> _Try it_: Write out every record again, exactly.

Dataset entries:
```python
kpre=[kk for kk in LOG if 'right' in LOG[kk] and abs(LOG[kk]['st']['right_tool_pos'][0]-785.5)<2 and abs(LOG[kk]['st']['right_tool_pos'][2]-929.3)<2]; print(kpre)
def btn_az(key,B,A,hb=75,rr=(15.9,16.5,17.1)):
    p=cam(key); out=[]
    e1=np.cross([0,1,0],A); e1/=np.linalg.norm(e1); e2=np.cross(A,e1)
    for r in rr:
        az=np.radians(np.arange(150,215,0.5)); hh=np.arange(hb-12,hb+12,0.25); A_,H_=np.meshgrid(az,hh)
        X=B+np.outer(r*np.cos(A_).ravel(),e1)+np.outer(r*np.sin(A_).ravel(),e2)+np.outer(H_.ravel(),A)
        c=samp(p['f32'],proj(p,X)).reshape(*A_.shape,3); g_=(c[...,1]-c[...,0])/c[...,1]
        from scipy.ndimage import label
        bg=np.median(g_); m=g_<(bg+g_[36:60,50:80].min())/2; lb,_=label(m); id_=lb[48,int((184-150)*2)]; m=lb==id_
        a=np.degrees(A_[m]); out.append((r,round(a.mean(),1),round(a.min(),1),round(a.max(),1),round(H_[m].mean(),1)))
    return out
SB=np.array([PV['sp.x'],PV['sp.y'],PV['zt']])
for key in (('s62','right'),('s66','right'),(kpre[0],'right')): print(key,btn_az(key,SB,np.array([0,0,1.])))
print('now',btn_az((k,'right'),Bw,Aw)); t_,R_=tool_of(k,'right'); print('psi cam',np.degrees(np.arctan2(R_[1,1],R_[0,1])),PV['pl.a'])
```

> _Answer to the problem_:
```python
kpre=[kk for kk in LOG if 'right' in LOG[kk] and abs(LOG[kk]['st']['right_tool_pos'][0]-785.5)<2 and abs(LOG[kk]['st']['right_tool_pos'][2]-929.3)<2]; print(kpre)
def btn_az(key,B,A,hb=75,rr=(15.9,16.5,17.1)):
    p=cam(key); out=[]
    e1=np.cross([0,1,0],A); e1/=np.linalg.norm(e1); e2=np.cross(A,e1)
    for r in rr:
        az=np.radians(np.arange(150,215,0.5)); hh=np.arange(hb-12,hb+12,0.25); A_,H_=np.meshgrid(az,hh)
        X=B+np.outer(r*np.cos(A_).ravel(),e1)+np.outer(r*np.sin(A_).ravel(),e2)+np.outer(H_.ravel(),A)
        c=samp(p['f32'],proj(p,X)).reshape(*A_.shape,3); g_=(c[...,1]-c[...,0])/c[...,1]
        from scipy.ndimage import label
        bg=np.median(g_); m=g_<(bg+g_[36:60,50:80].min())/2; lb,_=label(m); id_=lb[48,int((184-150)*2)]; m=lb==id_
        a=np.degrees(A_[m]); out.append((r,round(a.mean(),1),round(a.min(),1),round(a.max(),1),round(H_[m].mean(),1)))
    return out
SB=np.array([PV['sp.x'],PV['sp.y'],PV['zt']])
for key in (('s62','right'),('s66','right'),(kpre[0],'right')): print(key,btn_az(key,SB,np.array([0,0,1.])))
print('now',btn_az((k,'right'),Bw,Aw)); t_,R_=tool_of(k,'right'); print('psi cam',np.degrees(np.arctan2(R_[1,1],R_[0,1])),PV['pl.a'])
```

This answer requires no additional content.